Diyanet İşleri Başkanı Prof. Dr. Ali Erbaş,
Adnan Oktar hakkında, “İnşallahlar, maşallahlar havada
uçuşuyor, dini bir takım referanslar ve orada dansöz oynatıyorsun böyle bir şey
olabilir mi? Tüylerim diken diken oluyor; tamamen akli dengesi herhalde bozulmuş” ifadelerine karşılık Adnan Oktar’ın yanıtı; "Kerhanelerden,
kumarhanelerden, içki fabrikalardan, şans oyunlarından, faizlerden alınan
paralarla, vergilerle maaşlarınız ödeniyor. Bir kere bunlar hakkında açıklama
yaptınız mı; bunlara sesinizi çıkarttınız mı? Gıkın çıkmıyor hoca efendi!"
Al birini vur öbürüne!
Kabul edilmiş bir yanlışın nasıl zehir saçtığı öyle aleni
ki, suçlunun vahye göre mi, yoksa seküler-laik nefse göre mi belirlenmesi
gerektiği tartışılan dini hükümler çerçevesinde dahi mümkün olamamaktadır.
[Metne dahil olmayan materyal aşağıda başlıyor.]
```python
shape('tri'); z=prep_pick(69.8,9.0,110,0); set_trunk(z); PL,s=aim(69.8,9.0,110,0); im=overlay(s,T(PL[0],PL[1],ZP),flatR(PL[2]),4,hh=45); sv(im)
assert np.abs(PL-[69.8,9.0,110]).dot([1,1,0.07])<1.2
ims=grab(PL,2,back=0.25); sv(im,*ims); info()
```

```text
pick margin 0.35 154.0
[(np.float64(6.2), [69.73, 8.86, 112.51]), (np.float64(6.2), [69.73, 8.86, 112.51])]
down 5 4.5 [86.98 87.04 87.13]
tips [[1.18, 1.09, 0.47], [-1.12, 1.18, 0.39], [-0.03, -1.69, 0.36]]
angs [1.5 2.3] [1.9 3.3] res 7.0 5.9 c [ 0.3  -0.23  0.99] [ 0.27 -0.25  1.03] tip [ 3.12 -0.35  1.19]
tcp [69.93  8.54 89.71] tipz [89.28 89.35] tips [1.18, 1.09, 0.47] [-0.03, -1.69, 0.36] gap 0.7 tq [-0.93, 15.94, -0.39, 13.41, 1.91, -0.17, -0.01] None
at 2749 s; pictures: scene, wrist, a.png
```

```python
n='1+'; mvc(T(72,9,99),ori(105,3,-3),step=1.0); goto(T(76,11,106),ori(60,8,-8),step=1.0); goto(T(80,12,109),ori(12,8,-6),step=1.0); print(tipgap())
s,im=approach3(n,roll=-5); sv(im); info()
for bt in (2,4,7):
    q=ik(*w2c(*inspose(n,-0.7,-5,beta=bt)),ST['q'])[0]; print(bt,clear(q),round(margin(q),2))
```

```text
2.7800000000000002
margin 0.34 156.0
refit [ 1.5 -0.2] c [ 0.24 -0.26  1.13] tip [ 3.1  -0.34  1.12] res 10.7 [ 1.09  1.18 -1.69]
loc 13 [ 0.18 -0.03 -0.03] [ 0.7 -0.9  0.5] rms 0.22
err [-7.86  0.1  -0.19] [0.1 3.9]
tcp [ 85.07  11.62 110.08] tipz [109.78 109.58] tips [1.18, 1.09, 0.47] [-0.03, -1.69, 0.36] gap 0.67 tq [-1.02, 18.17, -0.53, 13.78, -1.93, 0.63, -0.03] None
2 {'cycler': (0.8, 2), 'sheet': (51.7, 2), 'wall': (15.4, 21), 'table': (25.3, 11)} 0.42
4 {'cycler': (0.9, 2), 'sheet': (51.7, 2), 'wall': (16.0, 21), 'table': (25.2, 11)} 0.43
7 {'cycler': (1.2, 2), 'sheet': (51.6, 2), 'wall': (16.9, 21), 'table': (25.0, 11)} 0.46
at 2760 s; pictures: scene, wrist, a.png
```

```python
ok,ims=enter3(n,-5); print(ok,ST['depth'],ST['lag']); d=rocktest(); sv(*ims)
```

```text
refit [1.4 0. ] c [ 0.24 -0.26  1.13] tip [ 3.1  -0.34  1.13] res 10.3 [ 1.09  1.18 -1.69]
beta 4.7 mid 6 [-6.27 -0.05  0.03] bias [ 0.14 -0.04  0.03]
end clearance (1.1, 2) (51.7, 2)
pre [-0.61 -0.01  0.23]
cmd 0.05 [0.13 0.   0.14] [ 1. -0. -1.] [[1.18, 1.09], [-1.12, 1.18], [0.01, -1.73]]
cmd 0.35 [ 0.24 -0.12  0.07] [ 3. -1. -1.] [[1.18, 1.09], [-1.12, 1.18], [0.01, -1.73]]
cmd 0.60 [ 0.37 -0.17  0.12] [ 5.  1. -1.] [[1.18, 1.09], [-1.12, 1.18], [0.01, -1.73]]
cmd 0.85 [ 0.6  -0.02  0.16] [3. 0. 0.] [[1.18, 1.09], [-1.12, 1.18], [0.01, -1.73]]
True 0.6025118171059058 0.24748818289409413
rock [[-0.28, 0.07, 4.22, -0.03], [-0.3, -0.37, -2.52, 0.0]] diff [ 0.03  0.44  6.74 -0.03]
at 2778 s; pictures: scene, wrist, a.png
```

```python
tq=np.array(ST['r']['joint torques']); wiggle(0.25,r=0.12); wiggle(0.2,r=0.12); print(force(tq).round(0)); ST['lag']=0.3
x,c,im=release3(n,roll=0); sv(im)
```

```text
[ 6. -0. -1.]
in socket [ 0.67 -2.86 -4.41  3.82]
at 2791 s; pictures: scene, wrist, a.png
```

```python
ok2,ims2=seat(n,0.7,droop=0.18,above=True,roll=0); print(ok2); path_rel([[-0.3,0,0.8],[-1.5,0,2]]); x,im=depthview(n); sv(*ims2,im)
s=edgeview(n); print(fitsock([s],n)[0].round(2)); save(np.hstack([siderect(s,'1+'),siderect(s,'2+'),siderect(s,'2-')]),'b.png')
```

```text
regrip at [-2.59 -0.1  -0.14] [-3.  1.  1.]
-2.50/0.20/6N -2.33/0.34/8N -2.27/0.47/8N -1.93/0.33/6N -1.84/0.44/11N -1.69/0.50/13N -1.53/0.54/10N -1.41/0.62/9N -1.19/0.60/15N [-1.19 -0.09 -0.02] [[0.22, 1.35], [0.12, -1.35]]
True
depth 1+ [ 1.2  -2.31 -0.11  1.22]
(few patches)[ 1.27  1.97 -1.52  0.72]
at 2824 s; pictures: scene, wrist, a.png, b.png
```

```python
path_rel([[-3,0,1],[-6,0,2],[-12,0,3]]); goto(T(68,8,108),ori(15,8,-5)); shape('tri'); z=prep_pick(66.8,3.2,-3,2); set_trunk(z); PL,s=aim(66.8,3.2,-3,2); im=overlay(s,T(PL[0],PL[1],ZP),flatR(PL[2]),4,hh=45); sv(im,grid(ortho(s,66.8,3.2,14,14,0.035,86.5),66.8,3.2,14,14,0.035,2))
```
Dolayısıyla
tartışılan İslam ama laik yargısıyla hüküm veren nefis!
Diyanet-Sen adlı sendika; neden Adnan Oktar hakkında suç
duyurusunda bulunup da, Diyanet’e karşı bulunmamıştır? Çünkü Diyanet laik
devleti; Oktar ise haçlı-siyonizm’i!
Peki,
aralarında bir fark var mıdır?
“Sonra da seni din konusunda bir şeriat (hukuk) sahibi kıldık. Sen ona uy; bilmeyenlerin isteklerine uyma.”
Casiye 18
“(İnsanlar) kendi aralarında (din ve devlet) işlerinin
birliğini bozdular. Hâlbuki hepsi bize döneceklerdir.”